My phone rings. It’s Schroder. “I’ve made some calls,” he says.
“And?”
“And I spoke to Barlow,” he says, and he sounds panicked. “I told him what happened. He said he couldn’t believe it. He said it’s outside of the box for what he thought Cole was capable of. He says cutting Katy’s finger off throws everything we’ve come up with into chaos.”
“What does he suggest?”
“He doesn’t have a suggestion. I mean, why would he? He’d be putting his career on the line. I rang Stevens.”
“And?”
“Stevens said you can’t hurt Mrs. Whitby. That’s all. He didn’t come up with an alternative, probably for the same reason. Best to come up with nothing because coming up with something might lose him his job. He told me others are on their way to meet you. Told me not to show up.”
“It’s almost time,” I tell him.
“I know. I know.”
“He’s going to kill her,” I say. “He’s going to cut off her fingers, and then he’s going to put a knife into her chest.”
“I know.”
“We can’t let that happen.”
“Damn it, Tate, don’t go in that room alone. That’s an order.”
“From a friend?”
“Just. . just wait for me, okay? I’m almost there. Just a few more minutes.”
“Okay.”
“I’m serious, Tate. Wait for me.”
“I will.”
“Promise me.”
“I promise.”
“Hand the phone to the officer.”
I hand over the phone to the officer. He takes it and listens, says “okay,” while he nods, then nothing more before handing it back. “I’ve been dismissed,” he says.
“What?”
“Cole isn’t coming here. There’s no reason for us to stay.”

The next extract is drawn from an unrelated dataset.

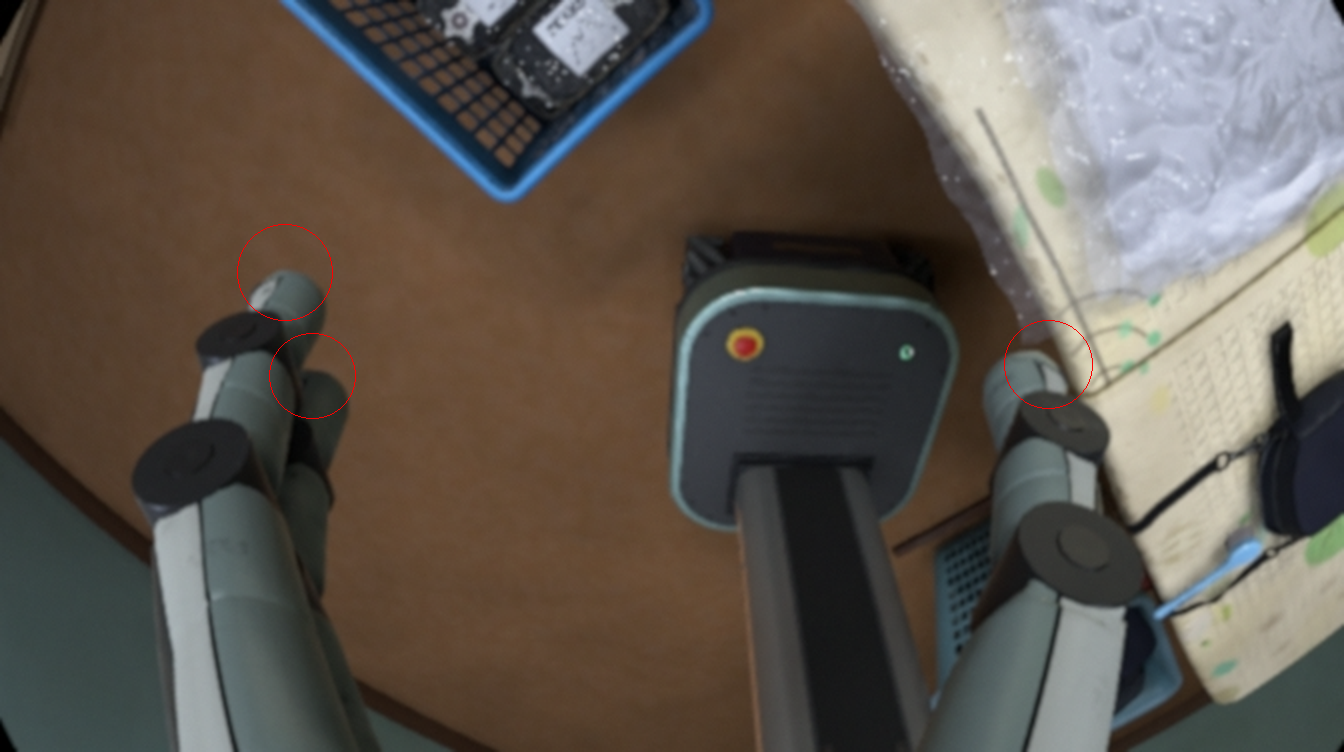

He gives me a relieved look. He has no idea what’s going on, but he knows it’s something bad, and he’s just learned he and his partner don’t have to be a part of it. He walks up the hallway and leans into the living room. I listen to him tell his partner the same thing, then he shrugs, and I can’t make out what his partner says. A moment later they’re both stepping outside. They close the front door just as another car pulls up outside.